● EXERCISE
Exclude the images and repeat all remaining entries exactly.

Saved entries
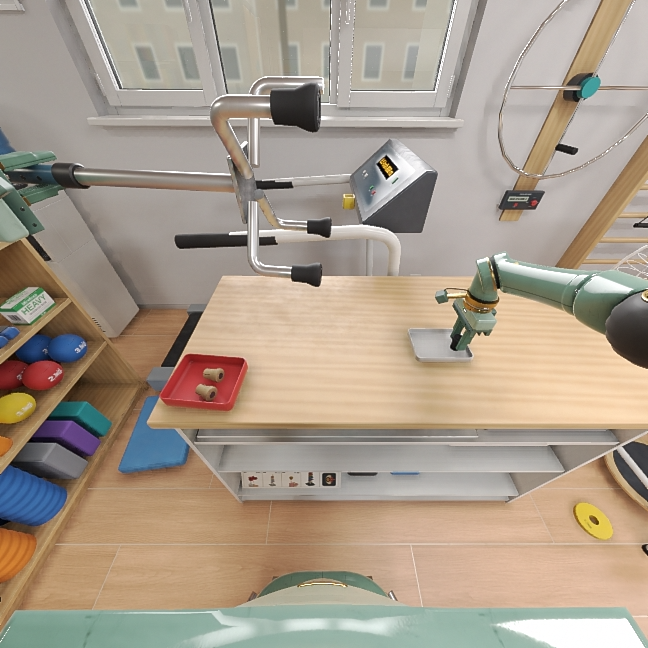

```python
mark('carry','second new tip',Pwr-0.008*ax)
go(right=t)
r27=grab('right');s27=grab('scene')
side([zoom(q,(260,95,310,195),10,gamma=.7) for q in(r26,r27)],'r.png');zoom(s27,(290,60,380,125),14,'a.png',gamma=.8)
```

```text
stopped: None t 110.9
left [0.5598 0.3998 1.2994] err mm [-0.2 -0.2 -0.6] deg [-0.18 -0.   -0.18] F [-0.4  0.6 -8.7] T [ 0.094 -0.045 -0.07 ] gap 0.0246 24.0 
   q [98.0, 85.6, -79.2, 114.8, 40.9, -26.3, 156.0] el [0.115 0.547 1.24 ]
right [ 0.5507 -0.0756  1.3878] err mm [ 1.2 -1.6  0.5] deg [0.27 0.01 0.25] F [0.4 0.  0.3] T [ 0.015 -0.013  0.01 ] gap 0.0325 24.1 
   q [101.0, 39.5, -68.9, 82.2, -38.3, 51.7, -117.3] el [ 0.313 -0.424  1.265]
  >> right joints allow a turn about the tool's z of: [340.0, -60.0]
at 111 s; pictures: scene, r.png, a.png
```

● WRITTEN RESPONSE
```python
mark('carry','second new tip',Pwr-0.008*ax)
go(right=t)
r27=grab('right');s27=grab('scene')
side([zoom(q,(260,95,310,195),10,gamma=.7) for q in(r26,r27)],'r.png');zoom(s27,(290,60,380,125),14,'a.png',gamma=.8)
```

```text
stopped: None t 110.9
left [0.5598 0.3998 1.2994] err mm [-0.2 -0.2 -0.6] deg [-0.18 -0.   -0.18] F [-0.4  0.6 -8.7] T [ 0.094 -0.045 -0.07 ] gap 0.0246 24.0 
   q [98.0, 85.6, -79.2, 114.8, 40.9, -26.3, 156.0] el [0.115 0.547 1.24 ]
right [ 0.5507 -0.0756  1.3878] err mm [ 1.2 -1.6  0.5] deg [0.27 0.01 0.25] F [0.4 0.  0.3] T [ 0.015 -0.013  0.01 ] gap 0.0325 24.1 
   q [101.0, 39.5, -68.9, 82.2, -38.3, 51.7, -117.3] el [ 0.313 -0.424  1.265]
  >> right joints allow a turn about the tool's z of: [340.0, -60.0]
at 111 s; pictures: scene, r.png, a.png
```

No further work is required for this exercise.